You need to know that the cost of living is not significantly less, that the weather is not perfect, that transportation links outside of the main cities are non-existent and that if you want to make a living in France you need exceptional skills, an excellent grasp of the language and luck.

2)  Spain

The dream of living in Spain is one held by many Britons of all ages and from all walks of life.  For some, the thought that you can live in perpetual sunshine and not have to learn the local lingo is a draw, for others it’s the other side of Spain away from the tourist beaches that appeals to them most.

Spain is also quite close to the UK geographically speaking, it does enjoy excellent weather on the Mediterranean coastline for example, and because may Brits already live there, integration can be relatively smooth.  However, parts of Spain such as Mallorca practically die in the winter because tourists drift away and everything gets boarded up – and it does get cold!  Other parts of Spain such as Marbella are currently a crime hotspot.

The nation has been extremely badly impacted by the economic downturn, entire developments remain unfinished and some people are truly stuck living in Spain when they’d rather flee back to the UK.

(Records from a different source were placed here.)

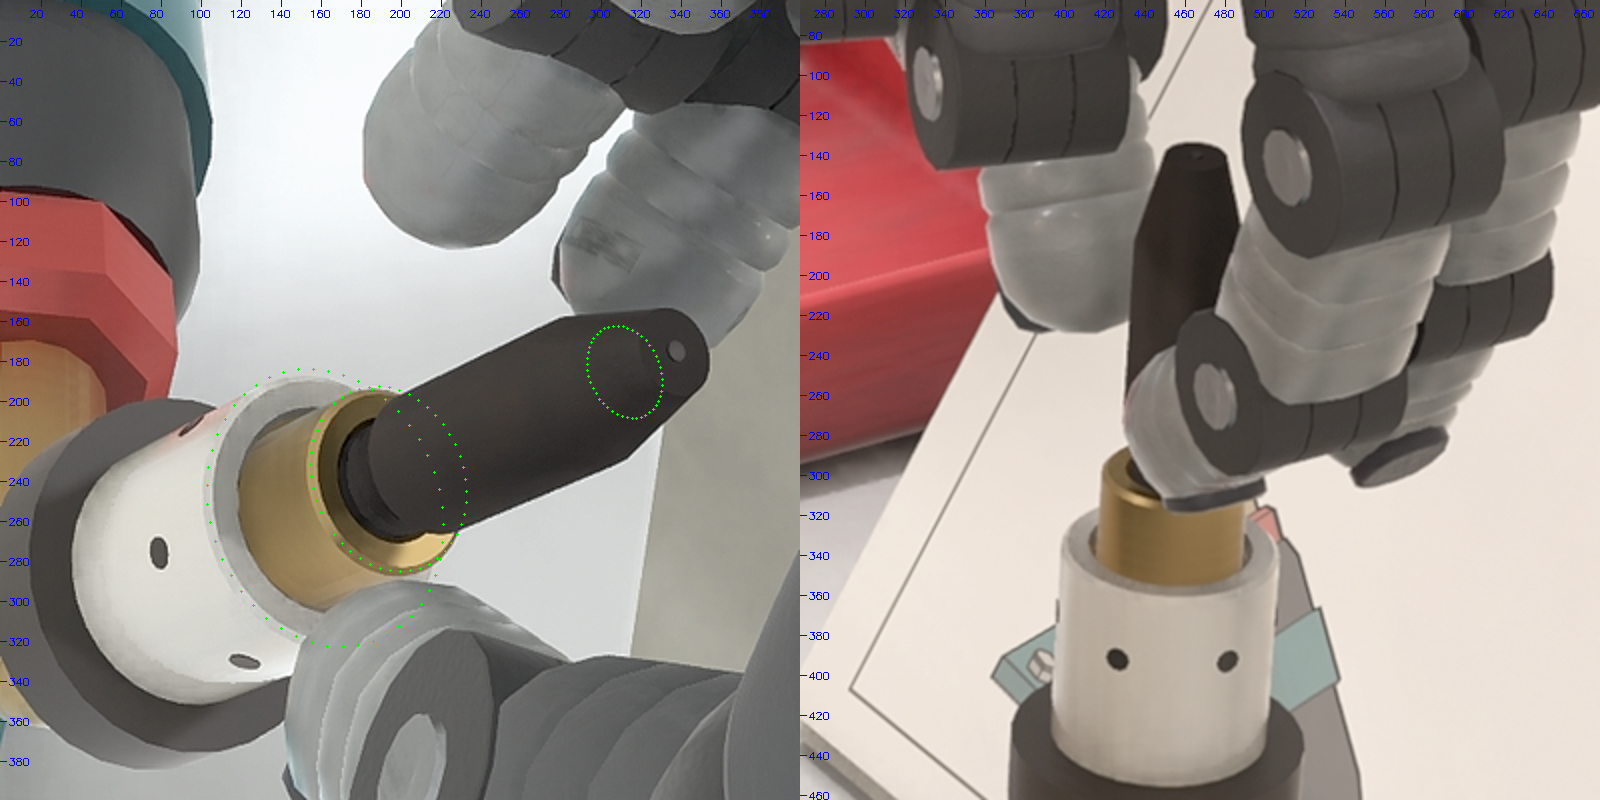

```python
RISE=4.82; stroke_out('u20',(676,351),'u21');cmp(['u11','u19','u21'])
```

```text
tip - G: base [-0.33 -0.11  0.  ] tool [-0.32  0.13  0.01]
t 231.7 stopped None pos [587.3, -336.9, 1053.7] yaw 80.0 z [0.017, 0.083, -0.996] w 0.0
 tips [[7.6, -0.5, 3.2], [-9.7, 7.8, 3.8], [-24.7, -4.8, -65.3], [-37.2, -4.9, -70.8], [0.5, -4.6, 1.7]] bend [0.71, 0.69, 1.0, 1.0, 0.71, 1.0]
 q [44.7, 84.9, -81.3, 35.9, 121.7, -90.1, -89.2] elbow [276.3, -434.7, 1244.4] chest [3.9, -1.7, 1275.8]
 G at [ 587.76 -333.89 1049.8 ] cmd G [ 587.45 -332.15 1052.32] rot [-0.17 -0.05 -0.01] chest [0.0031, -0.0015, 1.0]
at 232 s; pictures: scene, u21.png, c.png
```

To live in Spain you need to love the nation – ideally you’ll have a comfortable pension or income to live on, you’ll speak Spanish and your move will be a permanent one if you buy a house in the country.  Otherwise, try renting instead of buying so that you’re not tied to one location if it becomes less desirable.

Just like France, Spain can represent the fulfilment of the dream on every level – but do your homework and research to ensure you get your move right.

3)  America

America can be a fantastic place to live if you’re of working age, and you are therefore in receipt of a visa allowing you to take up the offer of employment or enabling you to start or buy a business.  Otherwise it is impossible to move to the US – unless you marry an American citizen!

The visa rules for the United States are arguably the toughest in the world particularly if you’re from the United Kingdom – there are no green card lotteries in the UK!  So, if you can fulfil the financial or skills criteria of a working/business/investment visa, you can go and live in the land of the free!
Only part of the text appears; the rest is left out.